Gender Technological Performativity: Exploring the Digital Divide in Video Gaming

Authors

  • Adriana Gil-Juárez Universitat Rovira i Virgili
  • Joel Feliu Universitat Autònoma de Barcelona
  • Anna Vitores González Universitat Autònoma de Barcelona

Abstract

In this article we revise the field of gender and video games. Video games for their ludic component, which makes their consumption facultative and informal, allow us to understand some of the mechanisms that maintain girls away from the technological realm without using institutional reasons which do not correctly explain the "voluntary" exclusions, that is to say those produced because the person "does not want" or "does not show interest" in participating in a basic sector for society construction. We show how creation and consumption of technology, especially of videogames, in the Occidentalized world, recreates different life spaces for people in function of the invention, distributions and performance of sexual differences.

Keywords

Digital Divide, Gender, Technology, Video Games

Author Biographies

Adriana Gil-Juárez, Universitat Rovira i Virgili

Adriana Gil-Juárez has a PhD. in Psychology from the UAB and she leads JovenTIC, a research group on young people's use of new technology. She teaches social psychology related courses at URV, UAB and UOC. She has recently co-edited with Montse Vall-llovera the book: Género, TIC y Videojuegos (Gender, ICT and Videogames), Barcelona: UOC, 2009.
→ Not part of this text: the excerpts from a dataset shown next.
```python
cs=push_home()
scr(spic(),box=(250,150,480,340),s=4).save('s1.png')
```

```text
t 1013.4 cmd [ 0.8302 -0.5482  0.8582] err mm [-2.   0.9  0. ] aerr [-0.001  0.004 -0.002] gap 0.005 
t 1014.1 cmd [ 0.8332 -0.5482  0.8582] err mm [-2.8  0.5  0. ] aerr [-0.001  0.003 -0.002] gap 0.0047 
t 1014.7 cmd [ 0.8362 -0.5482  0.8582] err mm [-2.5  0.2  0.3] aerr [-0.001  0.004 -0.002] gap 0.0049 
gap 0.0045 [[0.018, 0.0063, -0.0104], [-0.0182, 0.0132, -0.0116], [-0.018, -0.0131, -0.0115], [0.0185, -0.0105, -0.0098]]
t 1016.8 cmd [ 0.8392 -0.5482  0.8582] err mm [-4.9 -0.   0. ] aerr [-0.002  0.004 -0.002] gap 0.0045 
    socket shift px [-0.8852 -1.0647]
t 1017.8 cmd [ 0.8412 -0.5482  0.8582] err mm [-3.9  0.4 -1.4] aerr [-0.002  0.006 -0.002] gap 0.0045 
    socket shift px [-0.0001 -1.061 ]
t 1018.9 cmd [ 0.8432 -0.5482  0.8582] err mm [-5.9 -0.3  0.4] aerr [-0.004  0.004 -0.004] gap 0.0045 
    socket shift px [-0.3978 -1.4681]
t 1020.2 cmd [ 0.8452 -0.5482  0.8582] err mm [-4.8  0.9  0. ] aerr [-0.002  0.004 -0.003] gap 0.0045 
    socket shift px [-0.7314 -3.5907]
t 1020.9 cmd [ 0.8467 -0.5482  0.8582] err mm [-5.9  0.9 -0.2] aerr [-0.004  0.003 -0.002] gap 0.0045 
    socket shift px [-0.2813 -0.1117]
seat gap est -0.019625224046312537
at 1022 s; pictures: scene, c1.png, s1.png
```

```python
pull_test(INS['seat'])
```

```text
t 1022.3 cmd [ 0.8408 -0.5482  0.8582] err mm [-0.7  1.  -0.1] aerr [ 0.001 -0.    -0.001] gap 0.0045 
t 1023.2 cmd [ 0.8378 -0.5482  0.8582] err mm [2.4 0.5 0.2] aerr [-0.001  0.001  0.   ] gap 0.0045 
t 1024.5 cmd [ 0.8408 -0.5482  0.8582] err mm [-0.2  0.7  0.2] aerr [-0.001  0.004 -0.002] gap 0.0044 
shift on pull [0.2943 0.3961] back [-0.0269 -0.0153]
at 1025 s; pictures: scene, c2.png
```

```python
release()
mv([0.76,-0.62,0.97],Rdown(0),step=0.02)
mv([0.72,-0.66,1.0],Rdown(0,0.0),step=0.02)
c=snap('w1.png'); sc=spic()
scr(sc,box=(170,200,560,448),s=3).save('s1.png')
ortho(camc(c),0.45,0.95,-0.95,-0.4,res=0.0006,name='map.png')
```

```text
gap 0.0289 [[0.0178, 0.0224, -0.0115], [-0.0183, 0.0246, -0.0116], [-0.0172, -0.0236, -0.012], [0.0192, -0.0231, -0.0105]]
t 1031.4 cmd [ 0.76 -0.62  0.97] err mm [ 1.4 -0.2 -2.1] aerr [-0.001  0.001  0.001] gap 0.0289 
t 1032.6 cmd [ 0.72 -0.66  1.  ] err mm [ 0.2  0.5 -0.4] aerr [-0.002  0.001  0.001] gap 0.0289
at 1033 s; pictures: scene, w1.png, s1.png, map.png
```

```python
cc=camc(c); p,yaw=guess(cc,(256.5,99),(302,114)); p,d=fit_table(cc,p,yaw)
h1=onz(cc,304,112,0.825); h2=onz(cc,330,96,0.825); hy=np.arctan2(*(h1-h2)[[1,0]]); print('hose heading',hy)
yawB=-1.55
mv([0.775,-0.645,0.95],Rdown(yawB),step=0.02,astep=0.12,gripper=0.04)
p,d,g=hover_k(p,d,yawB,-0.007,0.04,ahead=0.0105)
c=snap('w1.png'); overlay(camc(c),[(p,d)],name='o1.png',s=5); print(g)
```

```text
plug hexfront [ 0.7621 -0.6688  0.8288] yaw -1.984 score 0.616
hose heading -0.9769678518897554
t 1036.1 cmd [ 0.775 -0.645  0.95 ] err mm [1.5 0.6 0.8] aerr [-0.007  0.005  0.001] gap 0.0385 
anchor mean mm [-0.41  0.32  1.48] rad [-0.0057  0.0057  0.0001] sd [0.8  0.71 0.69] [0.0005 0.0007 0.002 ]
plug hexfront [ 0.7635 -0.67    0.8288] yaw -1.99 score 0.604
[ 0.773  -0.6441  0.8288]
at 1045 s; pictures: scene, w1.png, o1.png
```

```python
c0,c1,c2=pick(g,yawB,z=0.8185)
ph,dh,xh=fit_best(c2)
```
Joel Feliu, Universitat Autònoma de Barcelona

Full Professor at the Social Psychology Department of the UAB and member of the JovenTIC group of research. He has recently contributed to the books Género, TIC y Videojuegos (Gender, ICT and Videogames) (UOC, 2009) and Jóvenes en cibercafés: la dimensión física del futuro virtual (Young People in Cybercafés: the physical dimension of the virtual future) (UOC, 2006).

Anna Vitores González, Universitat Autònoma de Barcelona

PhD. in Social Psychology from the UAB and member of the research groups JovenTIC and GESCIT, both at the UAB. Her research interests are related to the social studies of science and technology, social reproduction processes correlated to technoscientific innovations and qualitative methods of research in the social sciences.